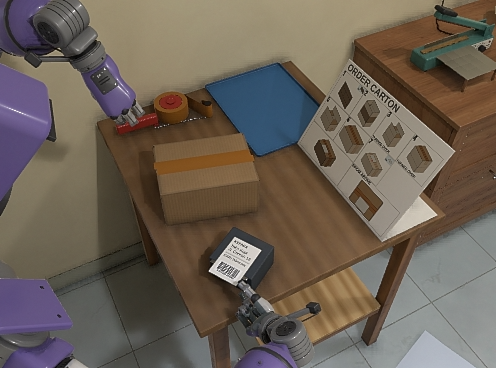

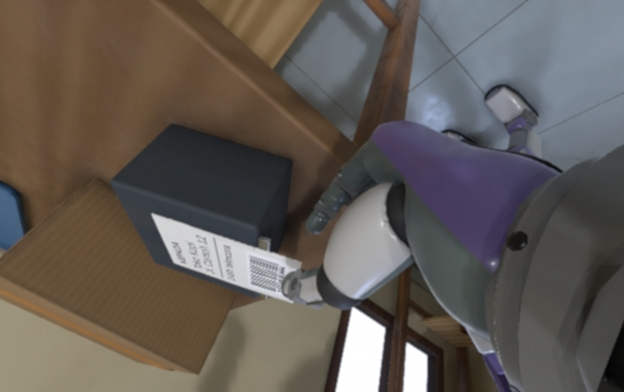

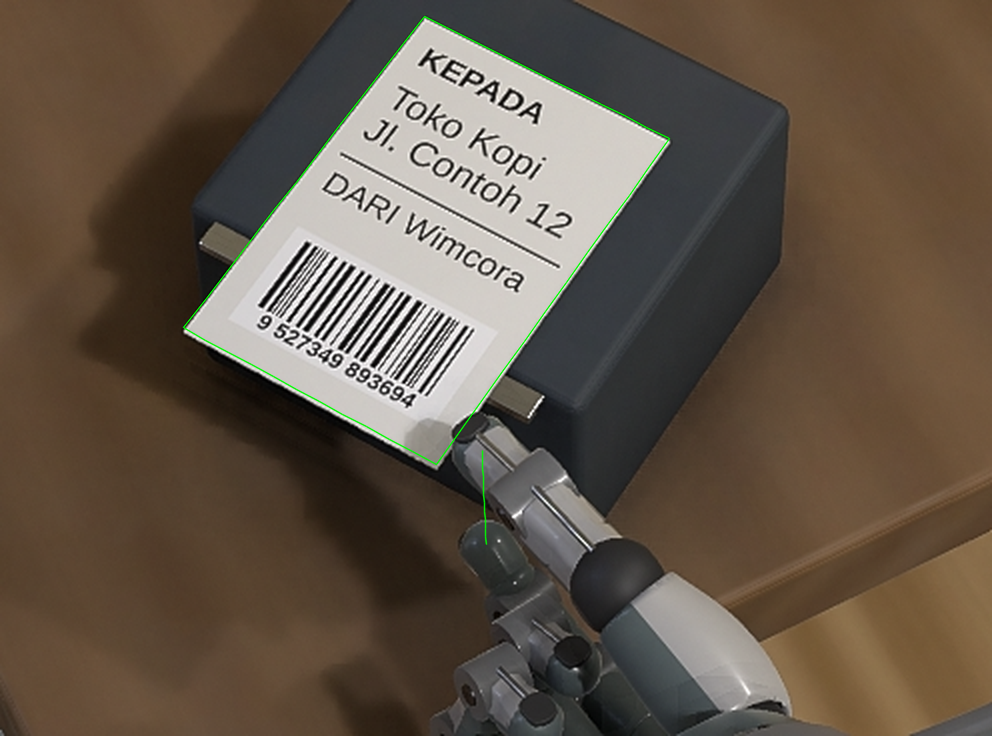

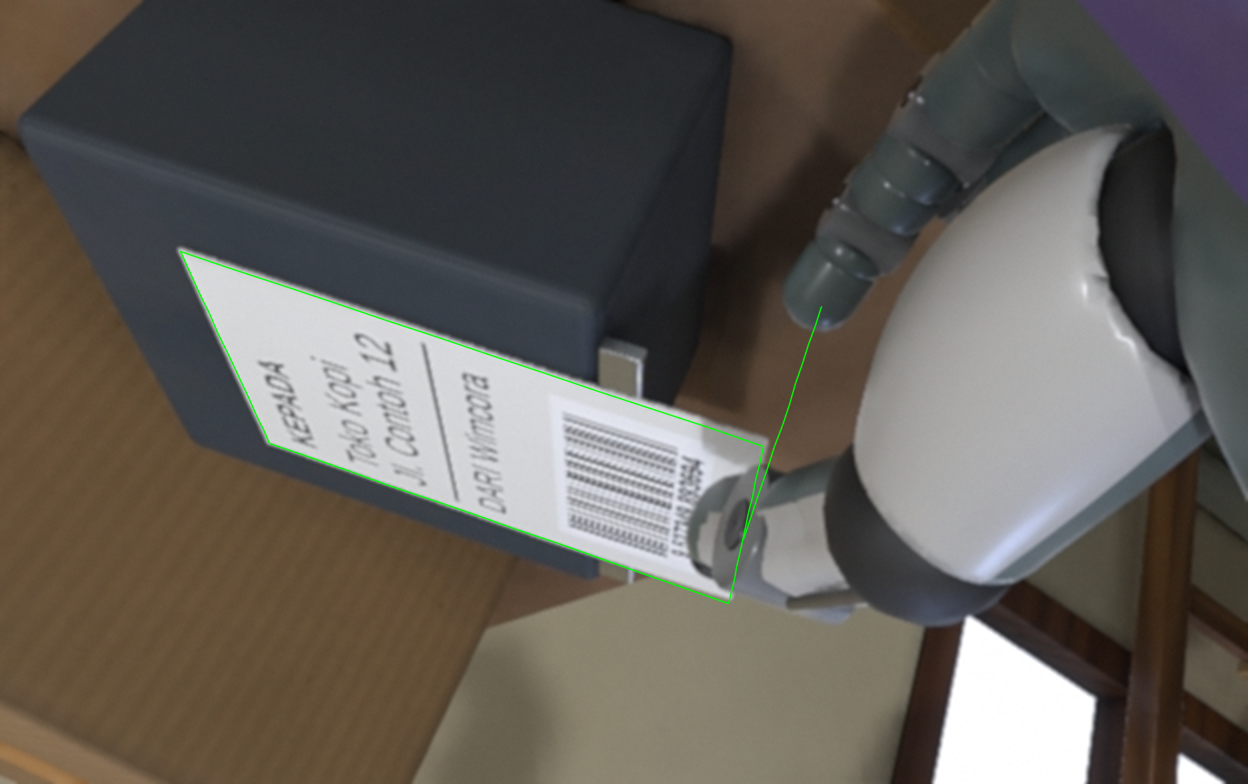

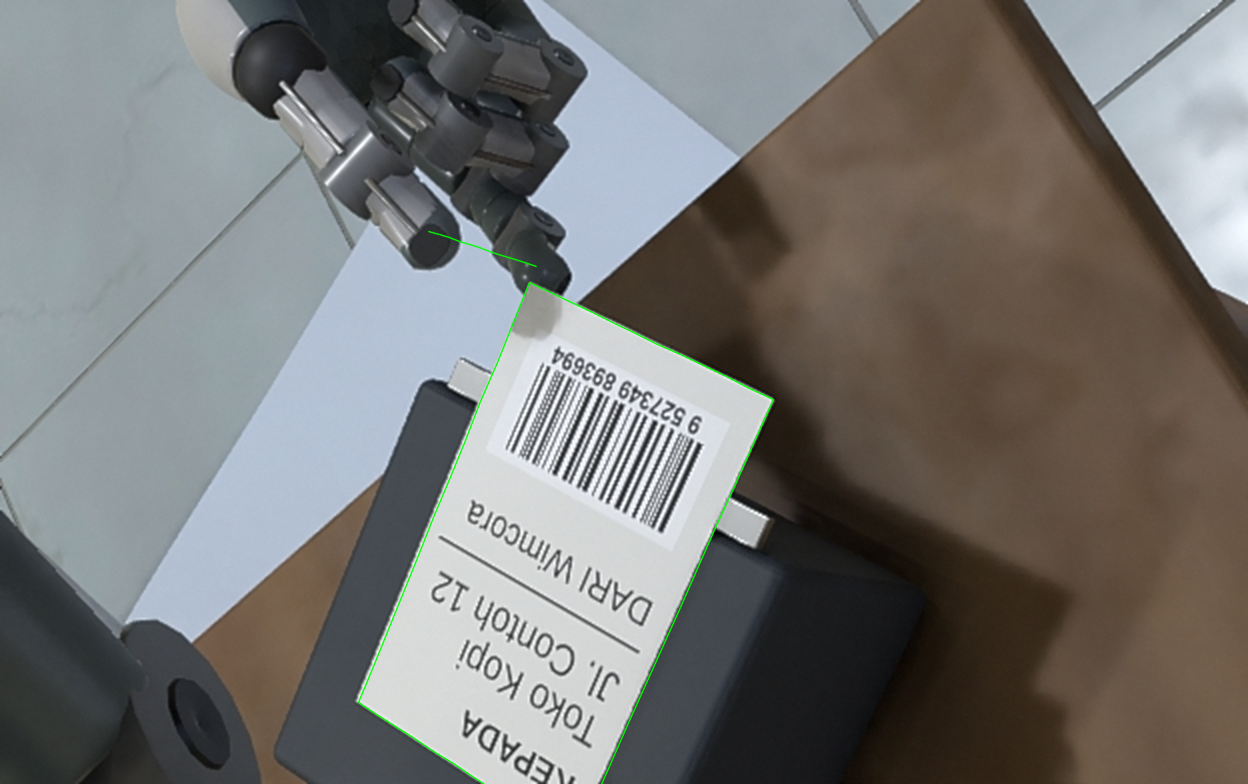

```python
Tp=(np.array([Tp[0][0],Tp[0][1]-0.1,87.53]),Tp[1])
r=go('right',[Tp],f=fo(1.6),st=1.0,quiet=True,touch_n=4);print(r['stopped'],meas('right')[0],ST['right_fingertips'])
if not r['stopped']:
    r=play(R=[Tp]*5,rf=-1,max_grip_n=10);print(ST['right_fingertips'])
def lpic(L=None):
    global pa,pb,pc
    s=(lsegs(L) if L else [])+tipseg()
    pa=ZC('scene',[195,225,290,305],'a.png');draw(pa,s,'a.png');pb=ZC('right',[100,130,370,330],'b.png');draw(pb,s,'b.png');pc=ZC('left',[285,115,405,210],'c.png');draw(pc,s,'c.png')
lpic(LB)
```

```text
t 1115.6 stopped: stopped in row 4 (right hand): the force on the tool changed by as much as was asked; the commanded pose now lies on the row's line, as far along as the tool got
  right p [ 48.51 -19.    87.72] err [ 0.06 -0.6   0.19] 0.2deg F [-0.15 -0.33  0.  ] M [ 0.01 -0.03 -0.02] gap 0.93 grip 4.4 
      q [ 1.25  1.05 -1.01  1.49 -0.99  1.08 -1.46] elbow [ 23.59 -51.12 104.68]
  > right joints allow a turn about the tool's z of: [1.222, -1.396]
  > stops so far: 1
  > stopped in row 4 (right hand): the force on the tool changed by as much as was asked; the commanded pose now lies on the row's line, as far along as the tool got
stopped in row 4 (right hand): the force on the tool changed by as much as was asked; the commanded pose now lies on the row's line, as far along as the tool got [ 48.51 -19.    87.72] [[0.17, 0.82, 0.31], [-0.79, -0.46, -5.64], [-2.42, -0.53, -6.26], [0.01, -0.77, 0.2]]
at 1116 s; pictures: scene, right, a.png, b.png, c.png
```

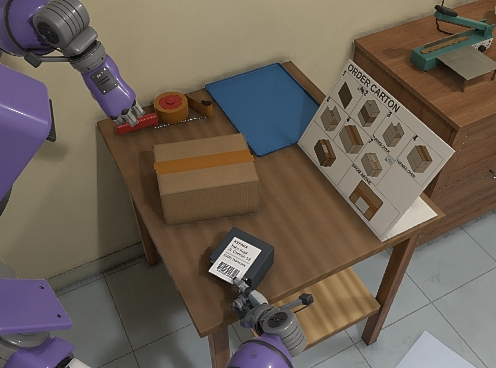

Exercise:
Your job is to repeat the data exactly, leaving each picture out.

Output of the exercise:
```python
Tp=(np.array([Tp[0][0],Tp[0][1]-0.1,87.53]),Tp[1])
r=go('right',[Tp],f=fo(1.6),st=1.0,quiet=True,touch_n=4);print(r['stopped'],meas('right')[0],ST['right_fingertips'])
if not r['stopped']:
    r=play(R=[Tp]*5,rf=-1,max_grip_n=10);print(ST['right_fingertips'])
def lpic(L=None):
    global pa,pb,pc
    s=(lsegs(L) if L else [])+tipseg()
    pa=ZC('scene',[195,225,290,305],'a.png');draw(pa,s,'a.png');pb=ZC('right',[100,130,370,330],'b.png');draw(pb,s,'b.png');pc=ZC('left',[285,115,405,210],'c.png');draw(pc,s,'c.png')
lpic(LB)
```

```text
t 1115.6 stopped: stopped in row 4 (right hand): the force on the tool changed by as much as was asked; the commanded pose now lies on the row's line, as far along as the tool got
  right p [ 48.51 -19.    87.72] err [ 0.06 -0.6   0.19] 0.2deg F [-0.15 -0.33  0.  ] M [ 0.01 -0.03 -0.02] gap 0.93 grip 4.4 
      q [ 1.25  1.05 -1.01  1.49 -0.99  1.08 -1.46] elbow [ 23.59 -51.12 104.68]
  > right joints allow a turn about the tool's z of: [1.222, -1.396]
  > stops so far: 1
  > stopped in row 4 (right hand): the force on the tool changed by as much as was asked; the commanded pose now lies on the row's line, as far along as the tool got
stopped in row 4 (right hand): the force on the tool changed by as much as was asked; the commanded pose now lies on the row's line, as far along as the tool got [ 48.51 -19.    87.72] [[0.17, 0.82, 0.31], [-0.79, -0.46, -5.64], [-2.42, -0.53, -6.26], [0.01, -0.77, 0.2]]
at 1116 s; pictures: scene, right, a.png, b.png, c.png
```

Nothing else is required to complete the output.